Sadly, I think, this pledge died with the president in Dallas. And if what I have witnessed in DRC is forty years of our “best effort”, then this beautiful country and its 70 million souls are surely doomed. Without strategic location, without oil, and without purpose.

And having spent the last six months doing all that I could to “occupy” the time until my return, those at home have occupied for change. I have followed, as best I could, the events on Wall St. and across the country, and around the globe, and also the continuing revolts in the Middle East and North Africa.

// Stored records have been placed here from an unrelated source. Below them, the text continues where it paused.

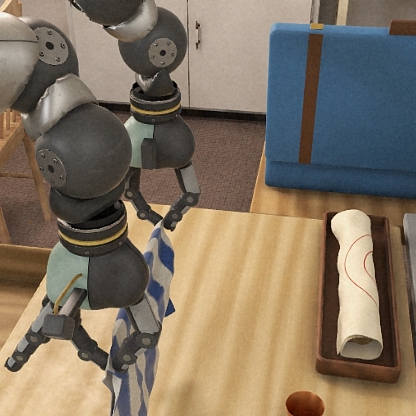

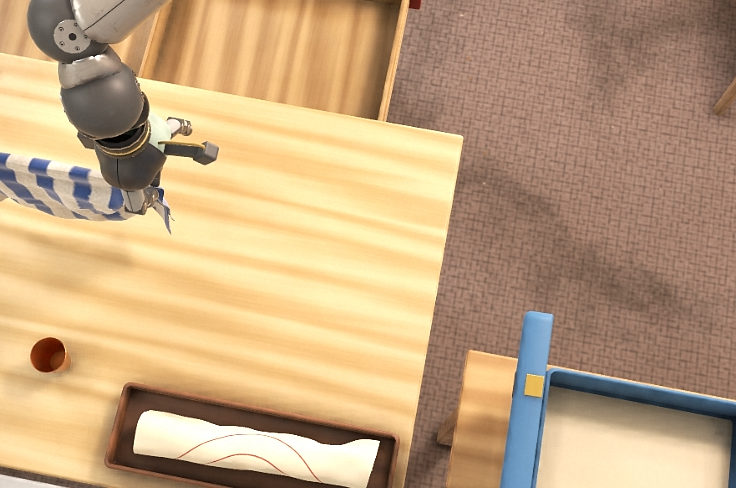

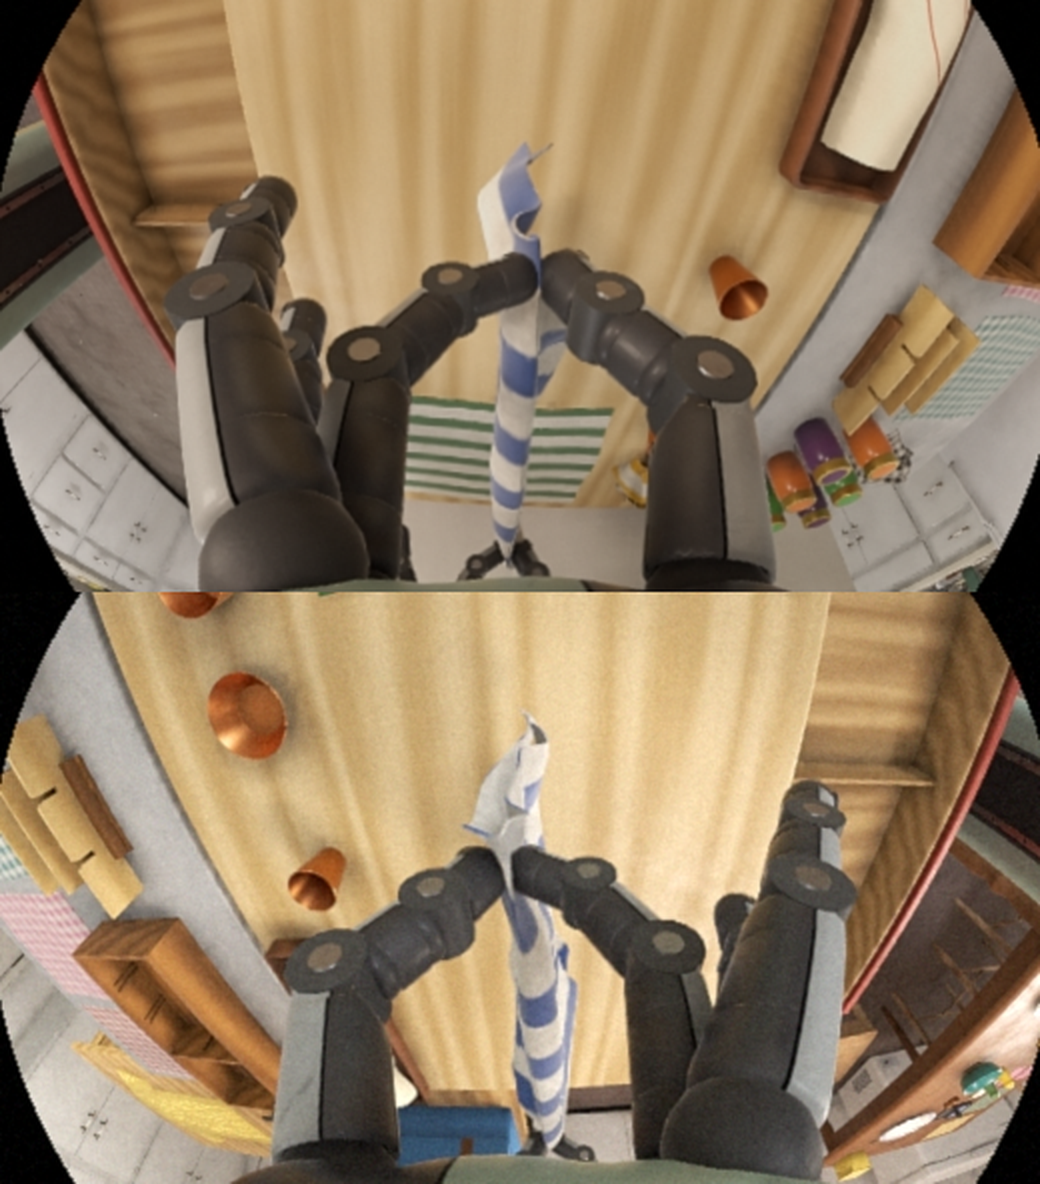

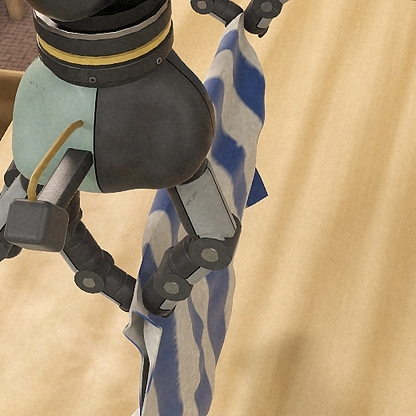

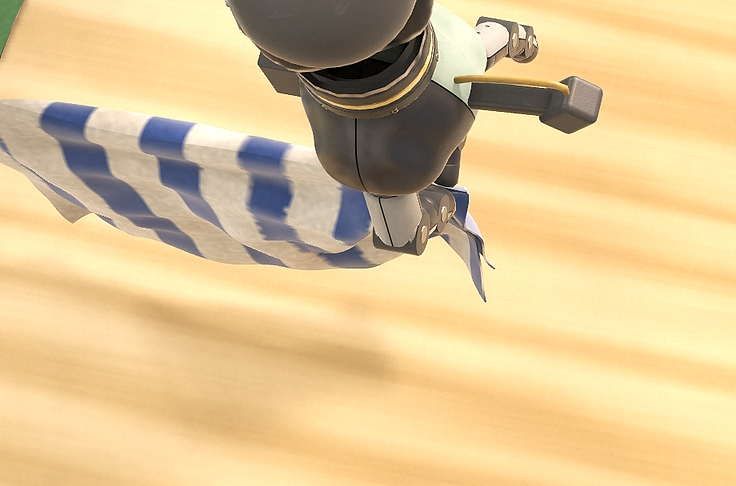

I have cheered them in their unbridled uprising and winced as momentum faltered and the mainstream media betrayed itself as pocket puppets to thieving tyrant masters.

Kennedy went on to say:

‘We dare not forget today that we are the heirs of that first revolution. Let the word go forth from this time and place, to friend and foe alike, that the torch has been passed to a new generation of Americans – born in this century, tempered by war, disciplined by a hard and bitter peace, proud of our ancient heritage – and unwilling to witness or permit the slow undoing of those human rights to which this nation has always been committed, and to which we are committed today at home and around the world. Now the trumpet summons us again – not as a call to bear arms, though arms we need; not as a call to battle, though embattled we are – but a call to bear the burden of a long twilight struggle, year in and year out, “rejoicing in hope, patient in tribulation” – a struggle against the common enemies of man: tyranny, poverty, disease, and war itself…In the long history of the world, only a few generations have been granted the role of defending freedom in its maximum hour of danger. I do not shank from this responsibility – I welcome it. I do not believe that any of us would exchange places with any other people or any other generation. The energy, the faith, the devotion which we bring to this endeavor will light our country and all who serve it – a glow from that fire can truly light the world.’

And then, the famous two lines – ‘Ask not what your country can do for you – ask what you can do for your country.’ What can anyone do for a country that is near ruin, that is nearly bankrupt, whose government will not govern, whose leaders will not lead?

God may choose to save America…but as for me…I am Occupying Africa.